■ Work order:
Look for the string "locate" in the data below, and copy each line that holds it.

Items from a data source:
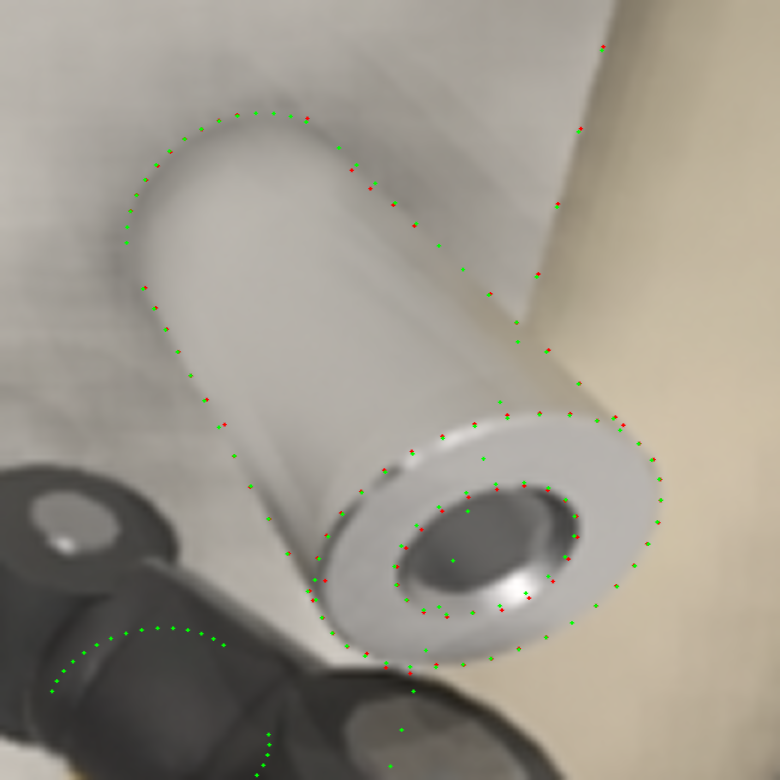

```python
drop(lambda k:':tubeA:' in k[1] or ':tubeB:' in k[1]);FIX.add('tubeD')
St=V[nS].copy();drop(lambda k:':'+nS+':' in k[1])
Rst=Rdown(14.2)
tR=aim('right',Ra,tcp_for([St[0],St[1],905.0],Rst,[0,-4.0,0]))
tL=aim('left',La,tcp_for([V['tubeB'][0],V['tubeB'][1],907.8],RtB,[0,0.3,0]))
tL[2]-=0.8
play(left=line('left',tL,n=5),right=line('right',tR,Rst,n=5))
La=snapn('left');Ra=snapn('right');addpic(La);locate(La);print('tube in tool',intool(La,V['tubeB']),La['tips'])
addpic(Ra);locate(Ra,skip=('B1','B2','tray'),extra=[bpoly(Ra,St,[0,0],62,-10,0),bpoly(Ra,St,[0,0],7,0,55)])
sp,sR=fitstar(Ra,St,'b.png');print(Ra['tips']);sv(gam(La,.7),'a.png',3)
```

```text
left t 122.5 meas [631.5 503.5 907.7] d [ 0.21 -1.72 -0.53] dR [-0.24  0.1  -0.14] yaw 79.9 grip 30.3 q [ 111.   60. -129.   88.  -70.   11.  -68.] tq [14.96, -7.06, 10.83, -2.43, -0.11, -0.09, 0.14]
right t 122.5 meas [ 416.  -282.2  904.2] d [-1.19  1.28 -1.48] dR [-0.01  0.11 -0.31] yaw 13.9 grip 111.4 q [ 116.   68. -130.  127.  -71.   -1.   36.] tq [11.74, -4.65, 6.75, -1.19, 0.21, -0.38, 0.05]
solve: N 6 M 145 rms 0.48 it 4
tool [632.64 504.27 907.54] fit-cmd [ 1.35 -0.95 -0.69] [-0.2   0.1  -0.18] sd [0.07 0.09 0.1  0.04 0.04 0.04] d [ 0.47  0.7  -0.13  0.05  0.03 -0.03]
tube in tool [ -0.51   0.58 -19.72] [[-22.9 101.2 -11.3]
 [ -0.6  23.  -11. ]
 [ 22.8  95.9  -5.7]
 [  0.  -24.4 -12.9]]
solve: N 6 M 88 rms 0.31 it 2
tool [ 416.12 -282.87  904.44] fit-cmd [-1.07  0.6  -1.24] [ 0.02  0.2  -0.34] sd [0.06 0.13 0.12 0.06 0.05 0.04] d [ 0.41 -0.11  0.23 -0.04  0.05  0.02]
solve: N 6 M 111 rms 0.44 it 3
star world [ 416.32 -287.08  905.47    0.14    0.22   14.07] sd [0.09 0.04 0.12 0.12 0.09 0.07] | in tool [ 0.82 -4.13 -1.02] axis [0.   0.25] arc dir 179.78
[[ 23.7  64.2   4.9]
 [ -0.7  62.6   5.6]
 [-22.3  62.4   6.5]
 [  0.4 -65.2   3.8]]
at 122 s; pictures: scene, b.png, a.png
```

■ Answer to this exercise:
La=snapn('left');Ra=snapn('right');addpic(La);locate(La);print('tube in tool',intool(La,V['tubeB']),La['tips'])
addpic(Ra);locate(Ra,skip=('B1','B2','tray'),extra=[bpoly(Ra,St,[0,0],62,-10,0),bpoly(Ra,St,[0,0],7,0,55)])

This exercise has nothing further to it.